As typical as military families could be, at least. And she had this urge to protect him throughout their mission like an older sister would want to protect her little brother.

For hours, the perfect soldier Carter had worked tirelessly on setting up the computer program that could operate the Stargate, savoring the proud looks from her superiors. What she hadn't anticipated, however, was the sensation she felt the first time the gate activated before her: that irrepressible urge to jump into the void, that tiny possibility of finally ending this sad existence.

On Abydos, the overblown reactions from the team members when they finally understood that Daniel wasn't able to provide them with a return ticket indicated to her that she was the only one who knew the true nature of this mission. She looked at O'Neill, raising an eyebrow, and he responded with a shrug.

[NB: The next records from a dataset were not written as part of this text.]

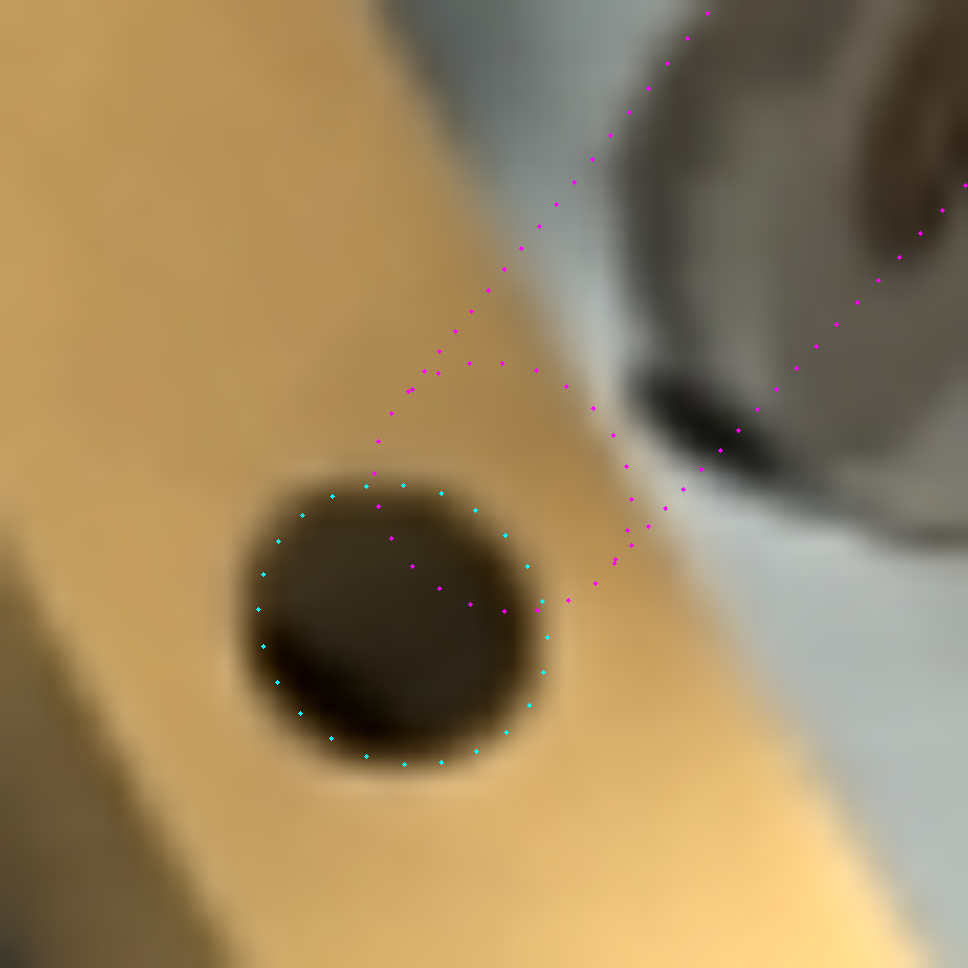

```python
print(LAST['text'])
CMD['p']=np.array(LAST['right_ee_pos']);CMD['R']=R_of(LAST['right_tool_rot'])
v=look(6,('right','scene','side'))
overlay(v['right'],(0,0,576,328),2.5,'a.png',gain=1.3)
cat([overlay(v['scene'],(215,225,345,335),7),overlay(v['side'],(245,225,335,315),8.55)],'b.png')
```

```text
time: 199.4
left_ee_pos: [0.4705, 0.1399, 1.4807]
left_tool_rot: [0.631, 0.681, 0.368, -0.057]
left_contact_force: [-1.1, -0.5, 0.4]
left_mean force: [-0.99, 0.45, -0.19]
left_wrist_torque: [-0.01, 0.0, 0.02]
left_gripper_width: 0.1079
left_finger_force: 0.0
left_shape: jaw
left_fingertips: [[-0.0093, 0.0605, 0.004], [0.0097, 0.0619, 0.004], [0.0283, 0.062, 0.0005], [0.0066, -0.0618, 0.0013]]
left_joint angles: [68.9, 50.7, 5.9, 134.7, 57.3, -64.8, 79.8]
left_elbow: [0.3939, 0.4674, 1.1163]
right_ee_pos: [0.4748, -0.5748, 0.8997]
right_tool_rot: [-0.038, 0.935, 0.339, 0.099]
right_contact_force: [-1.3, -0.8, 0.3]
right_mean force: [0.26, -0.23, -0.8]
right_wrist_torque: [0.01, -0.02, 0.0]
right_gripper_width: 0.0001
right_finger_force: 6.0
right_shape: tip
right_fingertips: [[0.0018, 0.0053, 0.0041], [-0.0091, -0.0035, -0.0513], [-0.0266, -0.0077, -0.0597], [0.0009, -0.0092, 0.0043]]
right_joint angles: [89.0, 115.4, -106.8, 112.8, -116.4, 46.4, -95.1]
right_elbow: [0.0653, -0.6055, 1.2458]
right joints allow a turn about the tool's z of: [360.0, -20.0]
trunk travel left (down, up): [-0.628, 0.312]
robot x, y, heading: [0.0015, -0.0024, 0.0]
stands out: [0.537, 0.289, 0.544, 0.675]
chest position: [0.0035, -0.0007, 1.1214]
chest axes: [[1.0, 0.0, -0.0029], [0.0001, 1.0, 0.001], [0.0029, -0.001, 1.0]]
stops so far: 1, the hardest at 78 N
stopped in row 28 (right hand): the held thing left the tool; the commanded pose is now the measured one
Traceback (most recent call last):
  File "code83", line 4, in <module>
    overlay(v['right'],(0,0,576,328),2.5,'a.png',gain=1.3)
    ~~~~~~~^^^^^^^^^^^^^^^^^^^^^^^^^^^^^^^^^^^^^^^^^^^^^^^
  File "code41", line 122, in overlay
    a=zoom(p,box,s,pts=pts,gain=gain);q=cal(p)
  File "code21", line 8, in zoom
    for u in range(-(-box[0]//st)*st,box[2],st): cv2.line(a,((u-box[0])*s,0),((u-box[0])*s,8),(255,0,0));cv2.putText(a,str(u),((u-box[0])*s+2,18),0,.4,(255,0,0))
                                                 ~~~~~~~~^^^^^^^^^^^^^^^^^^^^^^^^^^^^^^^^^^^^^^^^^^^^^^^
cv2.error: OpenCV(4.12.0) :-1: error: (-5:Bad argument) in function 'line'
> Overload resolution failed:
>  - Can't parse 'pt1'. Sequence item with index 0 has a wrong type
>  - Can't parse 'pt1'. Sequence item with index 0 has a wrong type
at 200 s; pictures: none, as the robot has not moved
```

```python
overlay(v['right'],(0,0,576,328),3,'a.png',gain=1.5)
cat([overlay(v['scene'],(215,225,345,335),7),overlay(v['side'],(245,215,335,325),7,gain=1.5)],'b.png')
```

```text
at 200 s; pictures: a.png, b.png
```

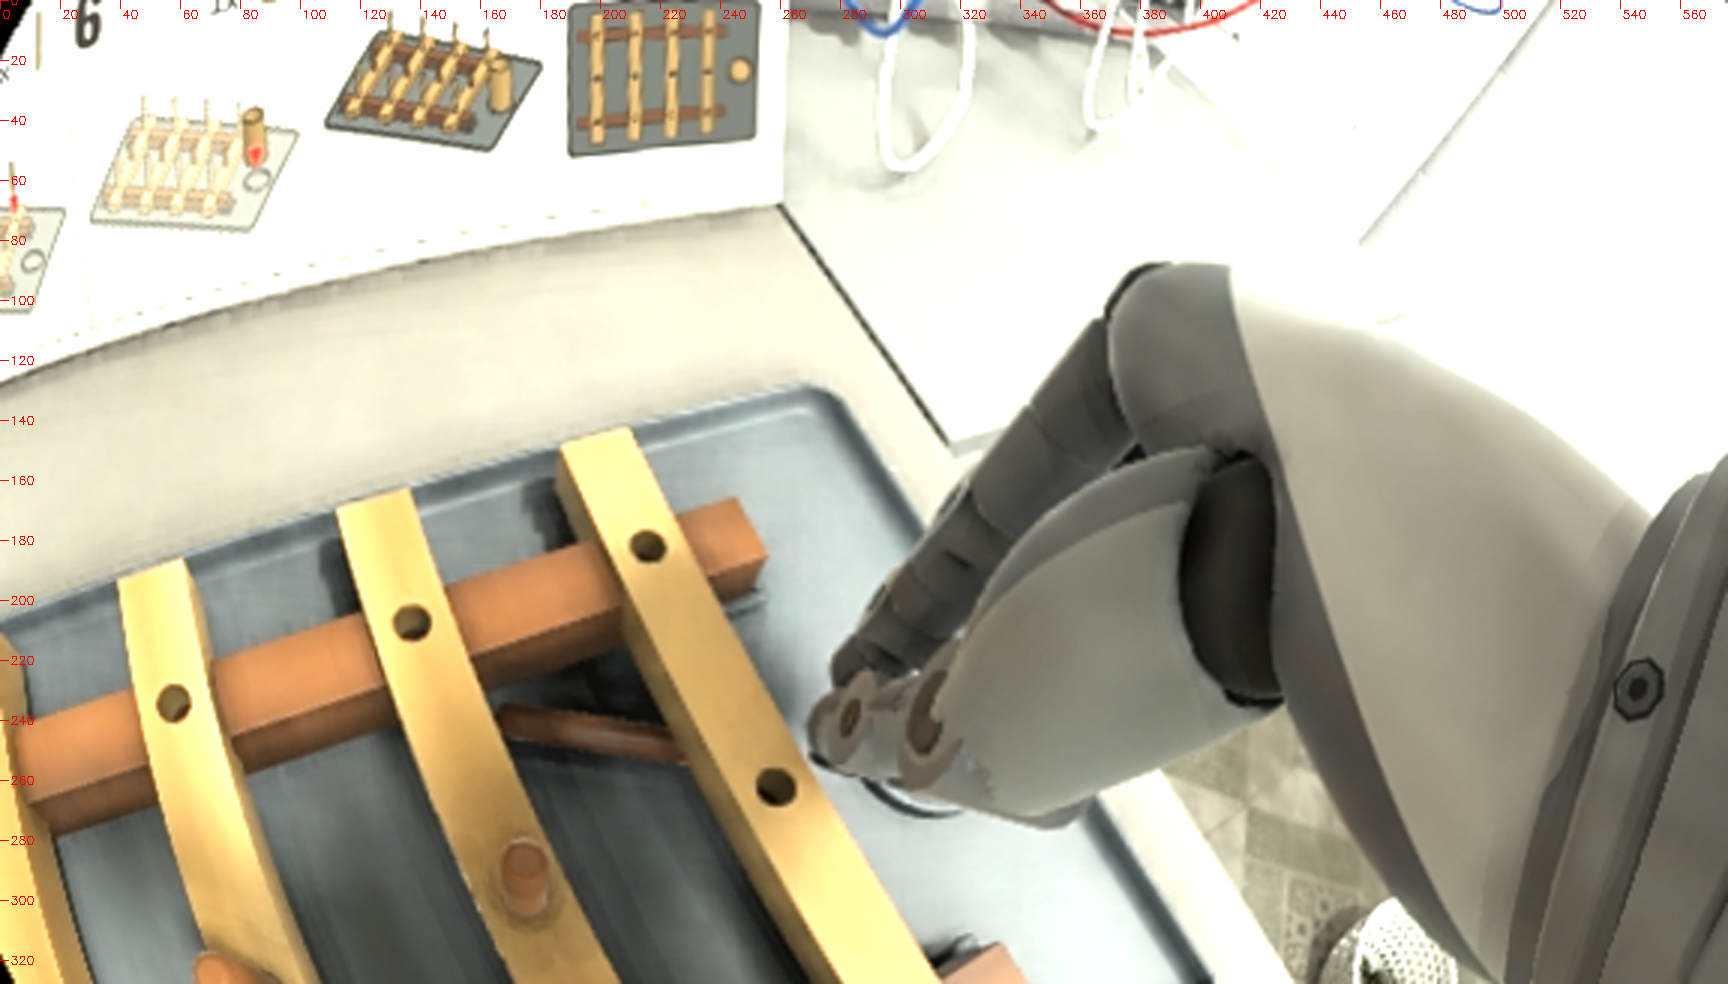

Two suicidal soldiers on the same team were already a lot, what more could he have said? O'Neill stared at her a few seconds longer than necessary, and a new shiver ran through her.

Had she been a little more naive, she would have taken it for desire.

Sam let the men set up the camp, unwilling to spend time near them now that they realized they were stuck on this planet: the lewd propositions wouldn't be long in coming, and she would have been bothered to find herself opening fire on one of her comrades.

Instead, Sam followed the colonel into the depths of the pyramid and stopped next to him as he performed a final check on the bomb. Why had she followed him? She didn't know. Something about him attracted her. And after all, they had come here to die, hadn't they? They didn't exchange a word for many minutes, but Sam busied herself helping with the checks, recalibrating a parameter on the bomb with disconcerting ease.

"How old are you, Lieutenant?" O'Neill finally asked, probably tired of the silence. Initially skeptical of her presence, he found himself captivated by the young woman's intelligence and determination. Her blonde hair framed her delicate face, and her blue eyes shone with a light he had seen in only one other place: his own. It was a dangerous light, that of a soldier who has nothing left to lose but their own life.

Sam locked her blue eyes on his, surprised by the question. She raised an eyebrow again but didn't take long to respond. Even on the other side of the galaxy, the perfect soldier could not fail. "24, Sir." She glanced around them before asking in turn, "Is that a problem?"

Jack quickly looked her over, admiring her regal bearing and the confidence she exuded despite her young age, before refocusing on the nuclear warhead he held in his hands. "No."

If the question had concerned the mission or any attraction between two people who had lost faith in life, they both would have been unable to answer.